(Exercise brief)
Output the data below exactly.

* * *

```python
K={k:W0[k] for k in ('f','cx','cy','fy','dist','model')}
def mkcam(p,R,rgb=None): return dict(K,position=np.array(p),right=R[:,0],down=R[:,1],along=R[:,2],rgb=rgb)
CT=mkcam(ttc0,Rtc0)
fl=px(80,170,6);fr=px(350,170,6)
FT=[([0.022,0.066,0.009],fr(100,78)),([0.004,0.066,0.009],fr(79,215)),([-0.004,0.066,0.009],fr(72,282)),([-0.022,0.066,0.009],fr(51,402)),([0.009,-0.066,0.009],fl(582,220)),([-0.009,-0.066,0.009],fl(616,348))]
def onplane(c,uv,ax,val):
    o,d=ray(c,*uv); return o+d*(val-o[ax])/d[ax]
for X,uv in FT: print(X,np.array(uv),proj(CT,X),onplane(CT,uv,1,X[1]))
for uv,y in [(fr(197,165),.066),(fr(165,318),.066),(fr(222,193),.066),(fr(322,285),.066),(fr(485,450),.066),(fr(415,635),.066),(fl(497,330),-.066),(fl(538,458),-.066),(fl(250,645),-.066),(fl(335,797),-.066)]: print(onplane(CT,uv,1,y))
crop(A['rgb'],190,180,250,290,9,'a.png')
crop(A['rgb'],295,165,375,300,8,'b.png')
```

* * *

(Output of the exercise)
```python
K={k:W0[k] for k in ('f','cx','cy','fy','dist','model')}
def mkcam(p,R,rgb=None): return dict(K,position=np.array(p),right=R[:,0],down=R[:,1],along=R[:,2],rgb=rgb)
CT=mkcam(ttc0,Rtc0)
fl=px(80,170,6);fr=px(350,170,6)
FT=[([0.022,0.066,0.009],fr(100,78)),([0.004,0.066,0.009],fr(79,215)),([-0.004,0.066,0.009],fr(72,282)),([-0.022,0.066,0.009],fr(51,402)),([0.009,-0.066,0.009],fl(582,220)),([-0.009,-0.066,0.009],fl(616,348))]
def onplane(c,uv,ax,val):
    o,d=ray(c,*uv); return o+d*(val-o[ax])/d[ax]
for X,uv in FT: print(X,np.array(uv),proj(CT,X),onplane(CT,uv,1,X[1]))
for uv,y in [(fr(197,165),.066),(fr(165,318),.066),(fr(222,193),.066),(fr(322,285),.066),(fr(485,450),.066),(fr(415,635),.066),(fl(497,330),-.066),(fl(538,458),-.066),(fl(250,645),-.066),(fl(335,797),-.066)]: print(onplane(CT,uv,1,y))
crop(A['rgb'],190,180,250,290,9,'a.png')
crop(A['rgb'],295,165,375,300,8,'b.png')
```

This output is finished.